Povo oprimido pelo sistema financeiro.
paulo guedes marcelo camargo
Povo oprimido pelo sistema financeiro.

A crise se aprofunda na política brasileira. O governo golpista planeja aprovar uma reforma tributária dentro de uma esmagadora e catastrófica crise. Cinicamente, o ministro da economia Paulo Guedes justifica esse projeto à tentativa do governo de desburocratizar, simplificando a tributação. Isso é uma cortina de fumaça para esconder o verdadeiro significado, que é diminuir a carga tributária para as empresas e as operações financeiras.

A demagogia se acentua, se eles querem mudar a forma de tributar, o primeiro passo é tirar dos trabalhadores os impostos sobre os salários e sobre o consumo; os trabalhadores já são explorados pelos empresários. Os trabalhadores derretem seus salários no momento da realização das compras e consumos essenciais para sobrevivência, não restando nada para eles.
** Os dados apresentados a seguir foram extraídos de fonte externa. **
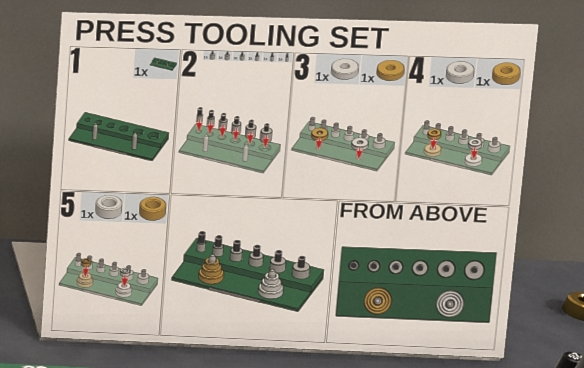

Os golpistas exigem que os trabalhadores paguem ainda mais, enquanto que os capitalistas não pagam nada. Com poucos recursos ou nenhum, a população será conduzida à miséria, à fome em larga escala, analfabetismo e assim por diante.

A proposta verdadeira para o povo brasileiro é a estatização dos bancos e que o governo acabe com a dívida com eles. A concentração do capital tem que estar na mão de uma instituição estatal, que promova o auxílio e não voltada ao empréstimo lucrativo. O banco privado suga toda a economia do país.

A reforma tributária defendida por Paulo Guedes só beneficia os ricos, que ficaram mais ricos em detrimento do empobrecimento do povo brasileiro. Segundo o ministro da economia, a tributação deveria ser progressiva conforme a capacidade econômica dos contribuintes. Mas devemos lembrar que os bancos são os contribuintes que tem maior capacidade econômica.